Quivers of horn and wood
hug arrows for their intended.

Ashes of men rout a birch
with locust memories.

Now I pour ashes into my palm
and blow breath on them,

men in a season of slaughter
who disappear beneath a saddle.

When I was a child,
my mother carried me on her hip.

I wore boots as soft as doeskin.
One day she found a mare,
escort to a pool of water
between shoulders of earth.

The sky grew black. I could see back
to the beginning

before I held a horse’s mane
and breathed in its sweet sweat,

where I sat and wondered why people kill each other,
and then scatter to the strongest hand.

6. A Sparrow in Search of Spring

Temujin, wolf-man with cat eyes
came to me in a goat-skin cape

to replace my companion of months,
a shadow. Now my twin flies

like a sparrow in search of spring
away to a peak covered in grass,

or like a sturgeon that leaps
with the oar of its tail.

I run free.
Night is studded with pearls

and wraps us in black velvet.
Inside each other's den,

no one sees
what we do,

our backs etched raw
by root and stone.

Thunder from our sated voices
widens a stream-bed.

Who we are together
shines in our eyes.

The child that is mine
becomes his.

Temujin has come back.
I pick out straw from his beard.

*Börte was the first wife of Temujin (Chingis Khan). She was captured by the Merkid
tribe and temporarily married to Chilger the Athlete. Chingis Khan began his drive to
unite the clans of the Asiatic steppes in an effort to reclaim her.

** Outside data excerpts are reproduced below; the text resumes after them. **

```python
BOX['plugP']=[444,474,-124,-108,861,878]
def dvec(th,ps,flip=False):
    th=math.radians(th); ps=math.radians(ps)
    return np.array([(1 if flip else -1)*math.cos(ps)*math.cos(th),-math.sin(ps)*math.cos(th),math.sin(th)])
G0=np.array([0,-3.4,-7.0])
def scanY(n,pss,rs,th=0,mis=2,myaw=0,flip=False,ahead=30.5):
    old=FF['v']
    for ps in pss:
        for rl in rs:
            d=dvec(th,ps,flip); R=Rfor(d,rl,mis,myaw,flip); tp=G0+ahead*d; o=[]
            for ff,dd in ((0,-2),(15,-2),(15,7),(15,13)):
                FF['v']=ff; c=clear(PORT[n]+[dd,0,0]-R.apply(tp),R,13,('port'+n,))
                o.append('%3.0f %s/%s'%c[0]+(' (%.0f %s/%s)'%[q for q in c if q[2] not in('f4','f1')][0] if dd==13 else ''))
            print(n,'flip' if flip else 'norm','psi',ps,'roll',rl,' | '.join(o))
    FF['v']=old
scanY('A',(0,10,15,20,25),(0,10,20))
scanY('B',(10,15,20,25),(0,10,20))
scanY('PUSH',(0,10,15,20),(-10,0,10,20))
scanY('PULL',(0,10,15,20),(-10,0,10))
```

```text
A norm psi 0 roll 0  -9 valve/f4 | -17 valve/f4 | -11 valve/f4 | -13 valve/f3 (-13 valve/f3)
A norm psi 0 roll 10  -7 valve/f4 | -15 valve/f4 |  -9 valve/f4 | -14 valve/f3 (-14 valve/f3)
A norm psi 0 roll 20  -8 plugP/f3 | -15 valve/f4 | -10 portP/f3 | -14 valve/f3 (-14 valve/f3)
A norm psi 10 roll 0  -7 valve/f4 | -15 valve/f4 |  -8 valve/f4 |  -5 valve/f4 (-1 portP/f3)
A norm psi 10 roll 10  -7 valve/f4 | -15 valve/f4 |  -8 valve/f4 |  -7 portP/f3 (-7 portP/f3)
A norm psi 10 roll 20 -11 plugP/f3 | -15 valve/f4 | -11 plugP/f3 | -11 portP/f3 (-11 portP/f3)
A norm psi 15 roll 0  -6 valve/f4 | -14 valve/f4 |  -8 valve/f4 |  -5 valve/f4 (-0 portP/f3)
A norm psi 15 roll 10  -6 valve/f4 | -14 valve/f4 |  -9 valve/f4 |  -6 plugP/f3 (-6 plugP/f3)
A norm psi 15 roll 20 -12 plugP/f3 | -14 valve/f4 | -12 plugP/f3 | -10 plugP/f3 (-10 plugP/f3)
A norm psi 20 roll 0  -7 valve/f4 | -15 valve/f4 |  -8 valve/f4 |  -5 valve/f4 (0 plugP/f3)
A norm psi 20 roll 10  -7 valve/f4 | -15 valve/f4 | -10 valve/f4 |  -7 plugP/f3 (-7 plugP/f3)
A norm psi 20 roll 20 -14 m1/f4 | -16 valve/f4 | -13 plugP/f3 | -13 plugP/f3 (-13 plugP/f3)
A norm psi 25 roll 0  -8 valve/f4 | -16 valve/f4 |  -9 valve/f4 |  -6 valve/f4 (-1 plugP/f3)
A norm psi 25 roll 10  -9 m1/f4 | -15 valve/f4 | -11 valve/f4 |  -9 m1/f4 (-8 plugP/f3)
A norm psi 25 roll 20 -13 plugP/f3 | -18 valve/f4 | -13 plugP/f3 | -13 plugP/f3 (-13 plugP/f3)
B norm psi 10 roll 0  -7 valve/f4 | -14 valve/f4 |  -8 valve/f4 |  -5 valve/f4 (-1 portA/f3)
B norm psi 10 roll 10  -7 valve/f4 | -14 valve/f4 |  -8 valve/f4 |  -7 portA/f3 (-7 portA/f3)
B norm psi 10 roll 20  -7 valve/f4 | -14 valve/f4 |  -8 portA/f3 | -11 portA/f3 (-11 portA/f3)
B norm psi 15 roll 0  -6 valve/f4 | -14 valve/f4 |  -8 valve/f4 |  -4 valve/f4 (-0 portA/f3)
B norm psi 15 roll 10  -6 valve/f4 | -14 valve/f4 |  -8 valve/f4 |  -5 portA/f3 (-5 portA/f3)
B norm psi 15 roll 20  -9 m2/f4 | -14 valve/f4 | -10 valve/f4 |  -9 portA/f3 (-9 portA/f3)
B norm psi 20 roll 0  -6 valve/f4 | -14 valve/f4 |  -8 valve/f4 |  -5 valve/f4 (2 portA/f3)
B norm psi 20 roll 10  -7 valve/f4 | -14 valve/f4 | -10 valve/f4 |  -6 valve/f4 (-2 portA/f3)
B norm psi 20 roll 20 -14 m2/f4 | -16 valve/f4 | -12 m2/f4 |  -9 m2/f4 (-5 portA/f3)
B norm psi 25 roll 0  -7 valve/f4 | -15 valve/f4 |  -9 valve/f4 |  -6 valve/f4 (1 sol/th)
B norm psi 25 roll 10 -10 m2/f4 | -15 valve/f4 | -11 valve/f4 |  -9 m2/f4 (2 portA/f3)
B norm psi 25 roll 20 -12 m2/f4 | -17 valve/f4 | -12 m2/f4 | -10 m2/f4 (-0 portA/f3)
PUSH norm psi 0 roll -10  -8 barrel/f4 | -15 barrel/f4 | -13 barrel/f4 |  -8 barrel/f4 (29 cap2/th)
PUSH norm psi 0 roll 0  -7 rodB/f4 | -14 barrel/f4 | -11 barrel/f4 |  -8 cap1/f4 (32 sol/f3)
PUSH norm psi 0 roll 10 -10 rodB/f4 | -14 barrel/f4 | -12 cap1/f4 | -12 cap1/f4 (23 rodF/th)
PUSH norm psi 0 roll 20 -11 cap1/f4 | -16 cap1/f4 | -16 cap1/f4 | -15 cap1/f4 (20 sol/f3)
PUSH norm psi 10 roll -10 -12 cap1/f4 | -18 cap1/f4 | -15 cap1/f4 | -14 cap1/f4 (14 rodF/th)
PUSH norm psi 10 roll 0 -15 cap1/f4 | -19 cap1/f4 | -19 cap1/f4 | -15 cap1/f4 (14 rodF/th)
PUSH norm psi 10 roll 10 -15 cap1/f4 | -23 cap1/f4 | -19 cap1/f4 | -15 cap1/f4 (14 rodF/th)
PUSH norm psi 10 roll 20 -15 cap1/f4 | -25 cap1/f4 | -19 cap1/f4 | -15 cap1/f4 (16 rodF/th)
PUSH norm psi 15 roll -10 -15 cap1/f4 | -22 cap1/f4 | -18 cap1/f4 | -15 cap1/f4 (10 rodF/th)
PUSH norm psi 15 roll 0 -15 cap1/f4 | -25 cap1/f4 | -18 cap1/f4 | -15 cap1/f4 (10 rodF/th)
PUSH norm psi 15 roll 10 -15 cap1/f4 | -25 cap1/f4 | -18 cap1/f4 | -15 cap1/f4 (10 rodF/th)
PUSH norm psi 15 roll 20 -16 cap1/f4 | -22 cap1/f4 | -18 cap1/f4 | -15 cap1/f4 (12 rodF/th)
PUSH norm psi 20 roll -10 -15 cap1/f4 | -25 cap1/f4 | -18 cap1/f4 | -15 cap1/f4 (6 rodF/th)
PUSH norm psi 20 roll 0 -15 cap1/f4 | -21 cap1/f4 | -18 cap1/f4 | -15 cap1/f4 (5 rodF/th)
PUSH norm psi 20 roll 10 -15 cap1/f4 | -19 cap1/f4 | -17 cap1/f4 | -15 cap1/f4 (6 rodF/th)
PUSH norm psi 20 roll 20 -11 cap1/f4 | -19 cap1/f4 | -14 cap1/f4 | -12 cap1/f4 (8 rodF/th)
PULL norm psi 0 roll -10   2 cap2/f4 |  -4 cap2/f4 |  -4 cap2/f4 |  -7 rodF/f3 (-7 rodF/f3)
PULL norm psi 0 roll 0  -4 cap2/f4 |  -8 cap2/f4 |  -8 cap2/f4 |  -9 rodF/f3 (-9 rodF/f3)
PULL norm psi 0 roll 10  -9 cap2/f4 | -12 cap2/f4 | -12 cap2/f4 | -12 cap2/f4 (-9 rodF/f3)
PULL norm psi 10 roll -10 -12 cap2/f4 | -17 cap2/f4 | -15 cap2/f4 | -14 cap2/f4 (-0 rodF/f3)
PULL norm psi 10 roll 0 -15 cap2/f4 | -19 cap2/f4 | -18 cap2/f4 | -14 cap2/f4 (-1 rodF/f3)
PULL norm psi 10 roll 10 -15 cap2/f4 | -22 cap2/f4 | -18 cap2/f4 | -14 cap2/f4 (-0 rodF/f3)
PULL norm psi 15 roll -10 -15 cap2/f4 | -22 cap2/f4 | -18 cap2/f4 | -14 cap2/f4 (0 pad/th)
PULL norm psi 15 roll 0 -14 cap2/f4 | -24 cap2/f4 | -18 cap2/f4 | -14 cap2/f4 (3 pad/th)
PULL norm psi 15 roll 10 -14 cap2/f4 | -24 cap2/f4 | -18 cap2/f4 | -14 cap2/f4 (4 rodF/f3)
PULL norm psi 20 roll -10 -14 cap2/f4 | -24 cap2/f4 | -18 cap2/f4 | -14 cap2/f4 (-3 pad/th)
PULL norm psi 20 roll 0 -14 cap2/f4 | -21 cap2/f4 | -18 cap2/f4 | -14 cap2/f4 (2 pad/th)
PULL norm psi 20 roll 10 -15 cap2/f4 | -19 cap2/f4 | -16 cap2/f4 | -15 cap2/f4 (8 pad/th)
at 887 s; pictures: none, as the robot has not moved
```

Lenore Weiss  is an award-winning writer who lives in the Bay Area. Her collections include “Sh’ma Yis’rael" (2007) from Pudding House Publications, “Public and Other Places” (2003), and “Business Plan” (2001). Her work has most recently appeared in The Journal of Feminist Studies in Religion, Nimrod International Journal, Copper Nickel, and Bridges: A Jewish Feminist Journal as well as anthologized in Not A Muse: Inner Lives of Women and Appleseeds. She is the editor of From the Well of Living Waters, an anthology of poetry.


Q: How did you come to be interested in Börte and Temujin?
A: I attended the Genghis Khan exhibit at the Tech Museum in San Jose. As someone of Hungarian descent, I’ve always had an interest in Mongolia. The exhibit opened new doorways, including mention of the marvelous books by Jack Weatherford who traveled Mongolia for a period of five years and traced the footsteps of Genghis Khan. I was excited by a quality of language, a narrative that was based on survival and an intimate awareness of the physical world. I wanted to work toward achieving that same quality in the Börte and Temujin poems.

Q: What did you collect as a child–rocks, insects, stamps?–and why?
A: Mostly, I coveted unbroken crayons, notepaper, and books.

Q: Perhaps you would offer your thoughts on the narrative poem and its place in the contemporary poetic landscape.
A: The narrative is strong, especially in the work of young hip-hop artists throughout the world who tell stories of what it takes to survive in a difficult urban landscape.